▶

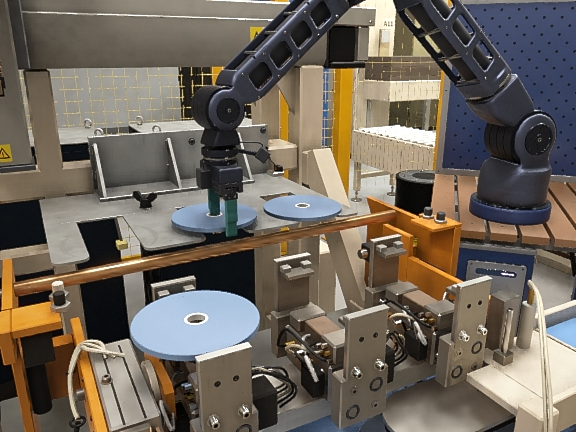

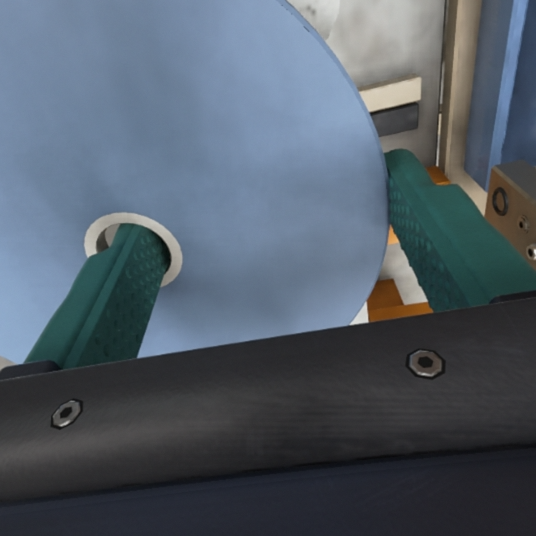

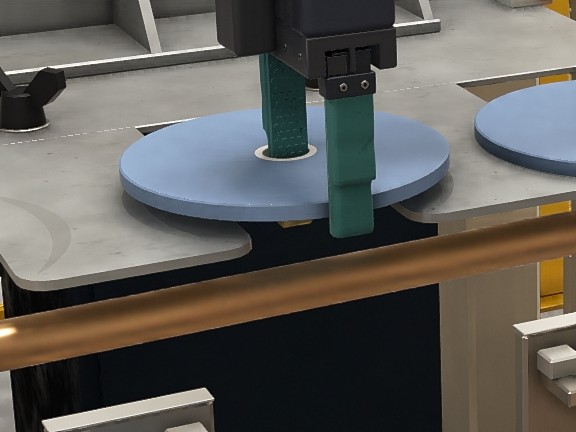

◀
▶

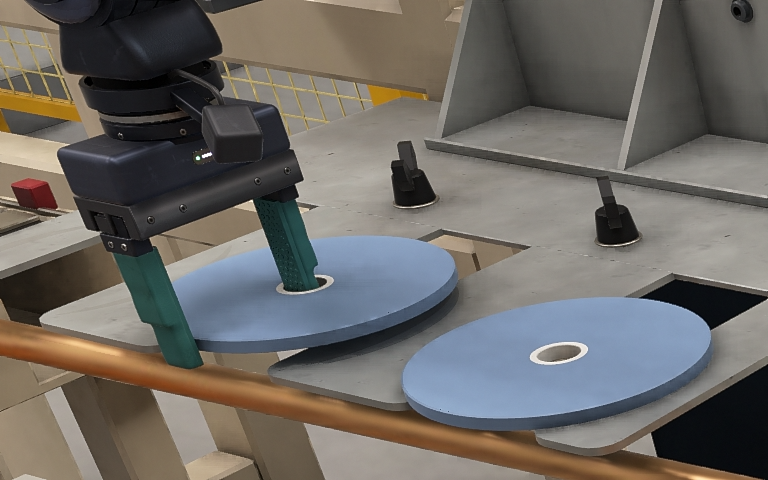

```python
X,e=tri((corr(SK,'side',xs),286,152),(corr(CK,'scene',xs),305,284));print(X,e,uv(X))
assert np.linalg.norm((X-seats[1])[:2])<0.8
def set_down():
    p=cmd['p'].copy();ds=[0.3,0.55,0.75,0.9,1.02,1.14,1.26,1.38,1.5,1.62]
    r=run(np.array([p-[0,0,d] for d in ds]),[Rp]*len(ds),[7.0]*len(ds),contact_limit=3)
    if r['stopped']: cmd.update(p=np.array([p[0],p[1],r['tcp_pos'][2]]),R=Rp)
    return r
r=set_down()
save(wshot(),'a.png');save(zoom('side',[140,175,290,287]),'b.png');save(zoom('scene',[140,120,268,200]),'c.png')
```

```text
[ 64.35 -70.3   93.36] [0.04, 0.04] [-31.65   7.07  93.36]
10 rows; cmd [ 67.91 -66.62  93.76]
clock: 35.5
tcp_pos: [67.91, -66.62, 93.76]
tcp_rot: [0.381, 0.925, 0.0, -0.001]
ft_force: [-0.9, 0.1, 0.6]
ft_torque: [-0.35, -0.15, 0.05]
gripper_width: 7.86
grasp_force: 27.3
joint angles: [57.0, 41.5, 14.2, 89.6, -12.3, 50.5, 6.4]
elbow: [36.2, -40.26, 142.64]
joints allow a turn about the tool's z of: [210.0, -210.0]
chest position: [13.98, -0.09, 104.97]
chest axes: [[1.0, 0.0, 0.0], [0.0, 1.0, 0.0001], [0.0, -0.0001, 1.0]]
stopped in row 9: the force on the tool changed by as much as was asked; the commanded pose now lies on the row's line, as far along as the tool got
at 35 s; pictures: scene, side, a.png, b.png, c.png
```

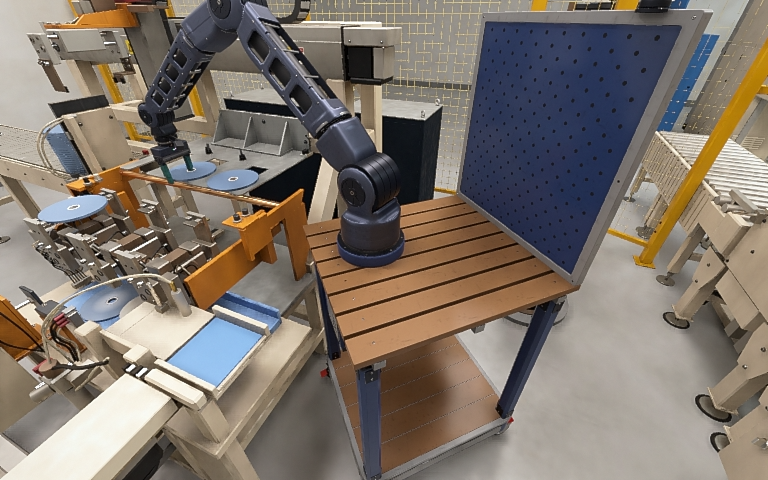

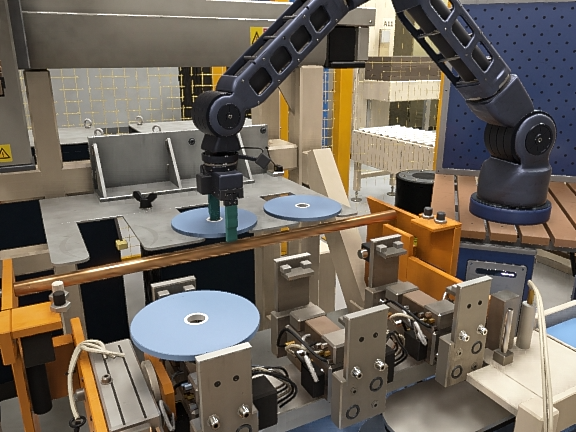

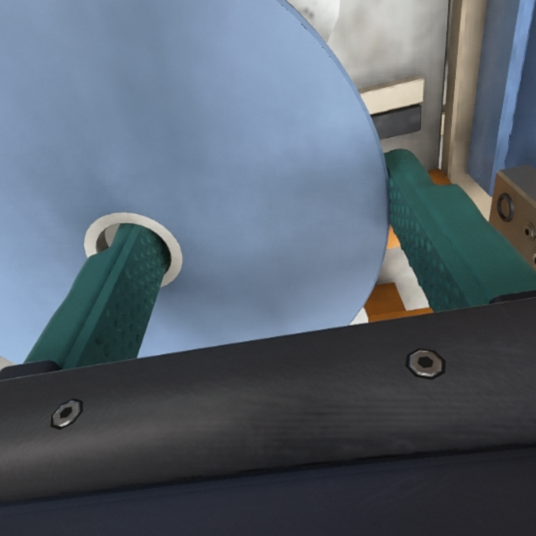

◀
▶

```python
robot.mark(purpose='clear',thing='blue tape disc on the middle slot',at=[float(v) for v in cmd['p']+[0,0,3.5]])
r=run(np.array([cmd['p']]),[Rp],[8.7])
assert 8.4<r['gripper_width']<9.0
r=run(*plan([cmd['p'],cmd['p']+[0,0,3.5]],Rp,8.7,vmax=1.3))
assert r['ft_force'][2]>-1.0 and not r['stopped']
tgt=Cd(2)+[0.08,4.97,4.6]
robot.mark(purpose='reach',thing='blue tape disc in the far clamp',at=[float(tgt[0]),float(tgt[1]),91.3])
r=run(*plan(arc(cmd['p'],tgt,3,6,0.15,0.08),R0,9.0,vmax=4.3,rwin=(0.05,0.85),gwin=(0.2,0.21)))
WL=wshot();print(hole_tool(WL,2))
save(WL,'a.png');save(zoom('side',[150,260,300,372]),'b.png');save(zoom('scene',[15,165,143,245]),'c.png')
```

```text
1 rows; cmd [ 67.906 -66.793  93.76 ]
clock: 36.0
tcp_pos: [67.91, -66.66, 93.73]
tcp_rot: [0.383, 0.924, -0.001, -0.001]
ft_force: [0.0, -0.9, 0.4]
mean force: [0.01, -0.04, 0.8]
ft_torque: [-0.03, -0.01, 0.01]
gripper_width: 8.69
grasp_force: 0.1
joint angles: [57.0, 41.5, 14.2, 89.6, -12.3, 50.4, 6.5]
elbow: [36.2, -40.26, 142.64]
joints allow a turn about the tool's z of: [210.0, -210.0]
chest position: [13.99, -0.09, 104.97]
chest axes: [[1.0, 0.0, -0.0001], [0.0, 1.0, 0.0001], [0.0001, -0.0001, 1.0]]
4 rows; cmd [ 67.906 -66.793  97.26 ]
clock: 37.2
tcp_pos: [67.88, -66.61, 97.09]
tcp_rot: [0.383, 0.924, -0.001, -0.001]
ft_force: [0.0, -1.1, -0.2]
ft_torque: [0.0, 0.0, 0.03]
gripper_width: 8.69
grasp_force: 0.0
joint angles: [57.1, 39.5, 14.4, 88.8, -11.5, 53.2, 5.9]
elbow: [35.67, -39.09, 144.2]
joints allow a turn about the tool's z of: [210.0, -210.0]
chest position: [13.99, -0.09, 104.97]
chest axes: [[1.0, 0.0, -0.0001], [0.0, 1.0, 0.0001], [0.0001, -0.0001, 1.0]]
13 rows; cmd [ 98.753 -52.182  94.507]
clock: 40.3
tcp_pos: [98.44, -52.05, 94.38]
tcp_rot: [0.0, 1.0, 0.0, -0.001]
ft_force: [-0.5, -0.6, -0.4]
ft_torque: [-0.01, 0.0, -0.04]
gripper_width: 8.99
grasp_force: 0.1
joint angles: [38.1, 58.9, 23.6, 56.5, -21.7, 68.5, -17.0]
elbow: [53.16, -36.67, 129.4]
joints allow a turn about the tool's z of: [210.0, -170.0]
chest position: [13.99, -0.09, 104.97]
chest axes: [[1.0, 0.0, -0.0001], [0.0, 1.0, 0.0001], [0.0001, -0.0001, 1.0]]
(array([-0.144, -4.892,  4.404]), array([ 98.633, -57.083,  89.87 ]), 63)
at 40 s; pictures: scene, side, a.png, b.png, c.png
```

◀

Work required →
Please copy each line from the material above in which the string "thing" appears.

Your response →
robot.mark(purpose='clear',thing='blue tape disc on the middle slot',at=[float(v) for v in cmd['p']+[0,0,3.5]])
robot.mark(purpose='reach',thing='blue tape disc in the far clamp',at=[float(tgt[0]),float(tgt[1]),91.3])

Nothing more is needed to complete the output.